Таким образом аппарат обречен на неполноту, и первое, что Делез и Гваттари в месте этой неполноты обнаруживают, — машинное желание. Машинное желание принадлежит к любимому классу объектов французских интеллектуалов того времени, открытых в движении, сходном описанному выше, — найти то, что неизбежно уклоняется, и прорастить цветок концептуализации на кромке этого ускользания. Другие примеры знаков машинного желания — глитчи на фотографиях или помехи на электронно-лучевом экране телевизора (Делез и Гваттари 2010, 587–717: плато 12 «1227 — Трактат о номадологии: машина войны»).

[6] Все клинические данные, представленные в этом тексте, публикуются с разрешения анализантки.

[7] Описание: Стоименов, Стоименова, Коева, Коев, Попов, Стоименова  2003, 668.

[8] Парейдолические загадки в Hellblade: Senua’s Sacrifice: https://youtu.be/cnZRNJXD-E0

[9] i(a) — запись, которую Лакан часто использовал в качестве обозначения для зеркального образа. Воображаемая функция «i» принимает в качестве аргумента «а» и дает на выходе образ. Запись i(a2) указывает на особый характер нагрузки воображаемой функции в аналитической ситуации.

[10] Здесь уместно привести отрывок из статьи Дмитрия Узланера, посвященной философскому анализу феномена селфи в лакановском ключе. В удаленном анализе экран смотрит на субъекта человеческими глазами — глазами аналитика. Цитата: «По словам Лакана, “вещи глядят на меня”. Этот момент он описывал с помощью понятия анаморфоза, то есть меняющего восприятие оптического смещения, который, в частности, можно увидеть на картине Ганса Гольбейна Младшего “Послы”: ленивое отвлеченное разглядывание картины прекращается в тот момент, когда зритель — в результате анаморфоза — замечает в самом центре картины череп, как бы обращенный к зрителю и сообщающий и всей картине, и, наверное, всей комнате, в которой картина находится, атмосферу неизбежности смерти, которой не минует никто, включая и оказавшегося перед картиной зрителя. В результате анаморфоза взгляд становится …не тем, что субъект бросает на объект, но той точкой, с которой объект возвращает взгляд. Таким образом, взгляд вовлекает наблюдателя в картину, подрывая его/ее способность оставаться всевоспринимающим, но не воспринимаемым» (Узланер 2016, 202–203).

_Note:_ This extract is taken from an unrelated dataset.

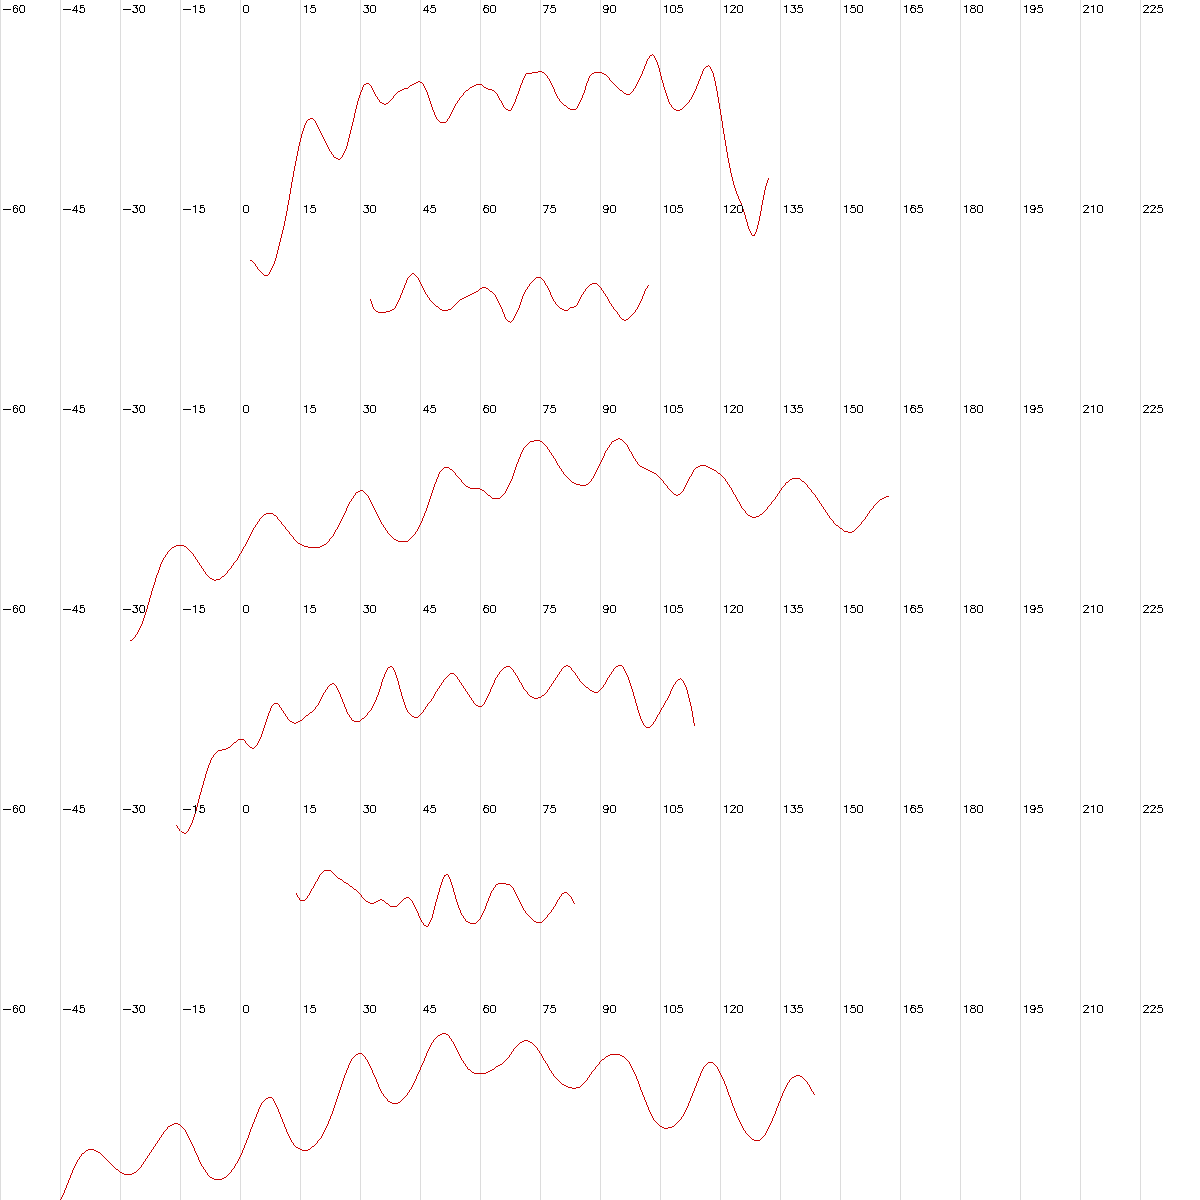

[11] Чтобы пролить немного света на эту непрозрачную формулировку (или наоборот запутать все окончательно) см. лакановскую интерпретацию картезианского афоризма «мыслю, следовательно существую» (Лакан 2021, 38–42). Лакан отмечает, что там, где я мыслю, меня нет, я не существую, а там, где я есть, там я не мыслю. Иными словами, Ф — то самое место, где субъект есть, но где он не мыслит, однако именно потому, что он есть в Ф, где-то в другом месте он все-таки мыслит.

[12] Цитата: «Но так или иначе, именно в случае, когда означающее предстает в качестве аннулированного, похеренного, перечеркнутого, имеем мы дело с тем, что можно назвать продуктом символической функции. Продуктом мы называем его потому, что он выступает изолированным, отделенным как от общей цепи означающих, так и от закона, который эта цепь устанавливает. Лишь с момента, когда означающее может быть перечеркнуто, получает оно свой, подобающий ему, статус, то есть входит в то измерение, в котором всякое означающее может быть — скажем так, чтобы подчеркнуть то, что я здесь имею в виду — отозвано.

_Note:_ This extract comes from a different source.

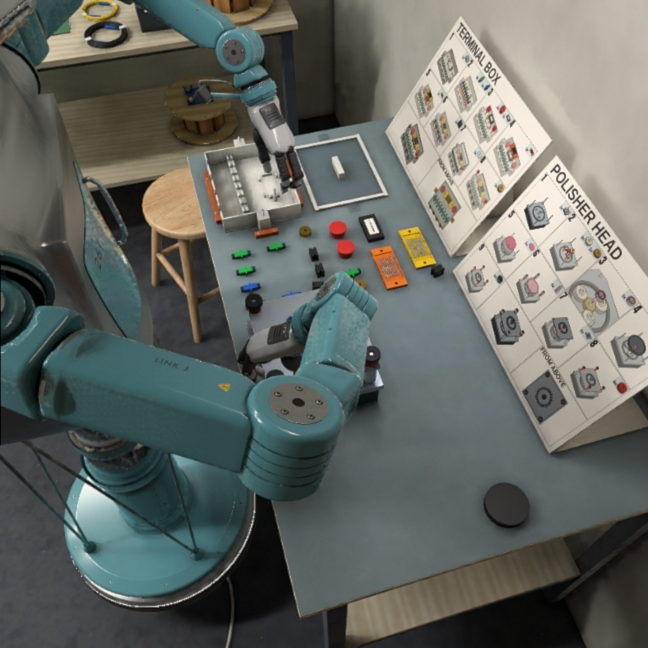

Термином Außebung Фрейд тоже пользуется, причем пользуется в ряде забавных случаев, на которые никто, похоже, до сих пор внимания не обратил. И когда Фрейд им пользуется, мы, конечно, немедленно настораживаемся, хотя оно и не носит у него те же смысловые оттенки, что у Гегеля.

Всякое означающее в принципе может быть отозвано. Откуда следует, что для всего, что означающим не является, то есть, в первую очередь, для Реального, черта, его перечеркивающая, служит самым надежным и безошибочным способом возвести его в достоинство означающего» (Лакан 2002, 400).